Enterprise LLM Platform Enablement — Mercedes-Benz
Overview
Design and delivery of internal LLM platform foundations at Mercedes-Benz, enabling secure, governed access to large language models across multiple enterprise use cases, including LLM-based in-car voice assistant scenarios.
The engagement focused on platform enablement rather than isolated applications, providing reusable building blocks for AI adoption across teams.
Focus areas
- Enterprise LLM platform architecture and enablement
- LLM gateways and policy-based access control
- Support for LLM-based voice assistant use cases
- Kubernetes-based delivery and GitOps operations
- Observability, governance, and cost awareness
Context
Mercedes-Benz operates a large and diverse internal engineering landscape, with growing demand for LLM-based capabilities across product, engineering, and business teams.
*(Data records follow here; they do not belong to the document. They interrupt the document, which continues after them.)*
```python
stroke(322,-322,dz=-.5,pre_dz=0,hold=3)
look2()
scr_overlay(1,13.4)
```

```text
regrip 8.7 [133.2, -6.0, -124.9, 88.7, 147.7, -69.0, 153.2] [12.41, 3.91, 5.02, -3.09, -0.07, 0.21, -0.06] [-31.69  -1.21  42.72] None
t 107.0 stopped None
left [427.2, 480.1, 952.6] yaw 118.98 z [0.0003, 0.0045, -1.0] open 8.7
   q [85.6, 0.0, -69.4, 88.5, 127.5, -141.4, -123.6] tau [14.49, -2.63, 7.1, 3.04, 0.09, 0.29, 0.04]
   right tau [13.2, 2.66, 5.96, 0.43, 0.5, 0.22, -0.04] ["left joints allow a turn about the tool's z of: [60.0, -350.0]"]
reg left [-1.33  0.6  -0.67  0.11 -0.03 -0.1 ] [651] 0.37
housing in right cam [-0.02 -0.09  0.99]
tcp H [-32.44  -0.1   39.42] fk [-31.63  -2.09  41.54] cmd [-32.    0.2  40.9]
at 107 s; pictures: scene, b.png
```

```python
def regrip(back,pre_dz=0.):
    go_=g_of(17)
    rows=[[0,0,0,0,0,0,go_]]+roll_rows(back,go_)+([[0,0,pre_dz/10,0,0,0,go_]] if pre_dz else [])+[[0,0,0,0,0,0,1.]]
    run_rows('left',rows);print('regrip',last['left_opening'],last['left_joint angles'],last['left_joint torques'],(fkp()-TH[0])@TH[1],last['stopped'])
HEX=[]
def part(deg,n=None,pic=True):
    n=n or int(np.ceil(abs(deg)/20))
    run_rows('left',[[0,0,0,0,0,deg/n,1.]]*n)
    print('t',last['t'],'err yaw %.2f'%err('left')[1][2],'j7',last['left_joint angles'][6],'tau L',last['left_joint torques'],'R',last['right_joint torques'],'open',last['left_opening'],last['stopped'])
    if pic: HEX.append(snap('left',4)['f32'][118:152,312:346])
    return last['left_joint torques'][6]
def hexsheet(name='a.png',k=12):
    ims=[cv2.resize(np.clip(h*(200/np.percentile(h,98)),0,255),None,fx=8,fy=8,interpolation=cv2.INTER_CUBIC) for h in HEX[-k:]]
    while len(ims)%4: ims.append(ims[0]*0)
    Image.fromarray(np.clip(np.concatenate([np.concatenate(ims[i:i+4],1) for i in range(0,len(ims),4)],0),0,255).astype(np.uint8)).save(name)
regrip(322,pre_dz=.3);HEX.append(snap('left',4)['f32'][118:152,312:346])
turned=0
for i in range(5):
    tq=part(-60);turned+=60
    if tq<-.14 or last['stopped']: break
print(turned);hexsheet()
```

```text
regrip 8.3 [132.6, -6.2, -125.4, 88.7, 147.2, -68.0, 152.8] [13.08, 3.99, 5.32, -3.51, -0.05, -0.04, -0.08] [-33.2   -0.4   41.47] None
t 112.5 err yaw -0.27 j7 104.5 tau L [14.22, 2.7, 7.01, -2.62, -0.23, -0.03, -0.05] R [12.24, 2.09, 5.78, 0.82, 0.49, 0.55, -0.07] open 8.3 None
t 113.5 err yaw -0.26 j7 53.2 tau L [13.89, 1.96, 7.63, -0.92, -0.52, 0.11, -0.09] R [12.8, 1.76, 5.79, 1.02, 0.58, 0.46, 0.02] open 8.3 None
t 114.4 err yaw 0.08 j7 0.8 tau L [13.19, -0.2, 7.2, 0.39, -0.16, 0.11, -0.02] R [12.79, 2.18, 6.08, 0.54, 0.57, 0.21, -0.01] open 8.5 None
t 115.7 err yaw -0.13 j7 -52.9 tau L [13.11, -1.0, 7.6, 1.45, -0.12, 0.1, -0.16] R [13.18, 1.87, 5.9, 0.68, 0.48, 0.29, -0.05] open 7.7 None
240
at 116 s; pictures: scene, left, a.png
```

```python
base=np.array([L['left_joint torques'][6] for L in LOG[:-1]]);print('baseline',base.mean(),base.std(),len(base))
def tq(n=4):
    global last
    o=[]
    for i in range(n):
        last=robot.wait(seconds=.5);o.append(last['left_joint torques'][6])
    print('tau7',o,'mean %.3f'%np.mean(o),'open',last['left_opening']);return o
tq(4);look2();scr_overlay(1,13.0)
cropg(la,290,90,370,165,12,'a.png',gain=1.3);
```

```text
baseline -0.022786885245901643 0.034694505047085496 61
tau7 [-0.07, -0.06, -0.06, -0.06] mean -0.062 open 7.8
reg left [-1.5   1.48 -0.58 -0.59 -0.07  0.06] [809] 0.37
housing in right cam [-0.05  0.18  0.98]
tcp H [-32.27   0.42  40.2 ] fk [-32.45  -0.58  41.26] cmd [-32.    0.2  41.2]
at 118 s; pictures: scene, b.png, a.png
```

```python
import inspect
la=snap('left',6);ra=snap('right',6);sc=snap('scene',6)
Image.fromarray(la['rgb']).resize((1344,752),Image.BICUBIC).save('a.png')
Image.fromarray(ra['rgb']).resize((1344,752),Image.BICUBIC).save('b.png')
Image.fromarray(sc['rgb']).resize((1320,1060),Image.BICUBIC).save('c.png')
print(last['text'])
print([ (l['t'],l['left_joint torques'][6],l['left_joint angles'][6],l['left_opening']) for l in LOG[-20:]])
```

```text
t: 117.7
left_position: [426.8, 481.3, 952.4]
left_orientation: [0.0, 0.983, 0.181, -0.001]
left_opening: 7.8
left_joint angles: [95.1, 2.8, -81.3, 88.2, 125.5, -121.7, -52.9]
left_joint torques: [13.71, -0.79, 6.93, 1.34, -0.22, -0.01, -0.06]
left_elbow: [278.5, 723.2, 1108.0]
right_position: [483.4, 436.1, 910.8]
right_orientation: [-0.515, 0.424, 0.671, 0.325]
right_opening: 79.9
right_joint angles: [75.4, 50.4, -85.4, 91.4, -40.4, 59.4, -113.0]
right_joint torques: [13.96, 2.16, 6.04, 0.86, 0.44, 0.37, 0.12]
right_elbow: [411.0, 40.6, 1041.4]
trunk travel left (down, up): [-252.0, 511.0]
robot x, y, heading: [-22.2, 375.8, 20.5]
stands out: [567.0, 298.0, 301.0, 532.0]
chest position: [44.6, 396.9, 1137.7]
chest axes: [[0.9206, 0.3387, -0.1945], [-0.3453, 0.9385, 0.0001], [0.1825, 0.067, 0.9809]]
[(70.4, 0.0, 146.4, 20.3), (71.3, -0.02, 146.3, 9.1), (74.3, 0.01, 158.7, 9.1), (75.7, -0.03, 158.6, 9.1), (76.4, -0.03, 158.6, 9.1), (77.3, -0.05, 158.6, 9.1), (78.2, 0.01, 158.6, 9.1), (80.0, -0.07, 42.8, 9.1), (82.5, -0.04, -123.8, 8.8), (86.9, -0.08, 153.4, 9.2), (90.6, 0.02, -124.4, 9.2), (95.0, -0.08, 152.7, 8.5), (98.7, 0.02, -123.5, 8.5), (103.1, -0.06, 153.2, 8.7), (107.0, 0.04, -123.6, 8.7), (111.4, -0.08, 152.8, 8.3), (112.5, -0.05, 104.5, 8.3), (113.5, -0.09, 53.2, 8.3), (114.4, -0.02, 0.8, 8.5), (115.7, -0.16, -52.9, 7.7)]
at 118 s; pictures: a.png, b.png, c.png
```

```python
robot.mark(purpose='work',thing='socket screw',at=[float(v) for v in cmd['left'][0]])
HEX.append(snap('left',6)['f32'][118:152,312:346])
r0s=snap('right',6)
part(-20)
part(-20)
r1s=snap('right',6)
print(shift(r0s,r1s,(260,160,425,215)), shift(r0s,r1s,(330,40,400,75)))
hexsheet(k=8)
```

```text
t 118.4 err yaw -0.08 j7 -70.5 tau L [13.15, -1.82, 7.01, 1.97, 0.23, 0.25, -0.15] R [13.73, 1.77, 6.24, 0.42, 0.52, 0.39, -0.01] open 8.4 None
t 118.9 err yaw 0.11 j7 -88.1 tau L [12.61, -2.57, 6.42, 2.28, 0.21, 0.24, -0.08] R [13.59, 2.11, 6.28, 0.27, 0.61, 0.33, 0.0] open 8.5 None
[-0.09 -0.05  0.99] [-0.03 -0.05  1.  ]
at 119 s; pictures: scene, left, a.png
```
To support this demand, internal AI platforms were required that could provide standardized access to multiple LLM providers while meeting enterprise requirements around security, governance, observability, and cost control.
Challenges
- Providing standardized, secure access to multiple LLM providers across teams
- Enforcing authentication, authorization, and quota management at platform level
- Ensuring observability, governance, and cost awareness for LLM usage
- Integrating LLM platforms with existing enterprise systems and workflows
- Supporting emerging use cases such as LLM-based in-car voice assistants without coupling platform design to a single product
Solution
- Designed and implemented LLM application gateways deployed on Kubernetes, acting as a controlled access layer to multiple LLM providers
- Integrated policy-based authentication, authorization, rate limiting, and quota enforcement
- Enabled streaming APIs, content filtering, and extensibility for product-specific use cases
- Established GitOps-based delivery pipelines using Terraform, Helm, and CI/CD workflows
- Implemented observability patterns to provide visibility into usage, performance, and operational health
Outcome
- Secure, production-ready LLM platform foundations used by internal teams
- Governed access to multiple LLM providers through a standardized interface
- Enablement of LLM-based features, including voice assistant capabilities
- Improved visibility into usage and cost drivers
- Reusable platform components supporting future AI initiatives
Why this mattered
This engagement established a scalable and governed foundation for enterprise LLM adoption at Mercedes-Benz. By separating platform capabilities from individual products, the solution enabled rapid experimentation while maintaining control over security, compliance, and operational risk.
The work demonstrated how LLM-based capabilities — including in-car voice assistant scenarios — can be supported through shared platform infrastructure, rather than bespoke, product-specific integrations.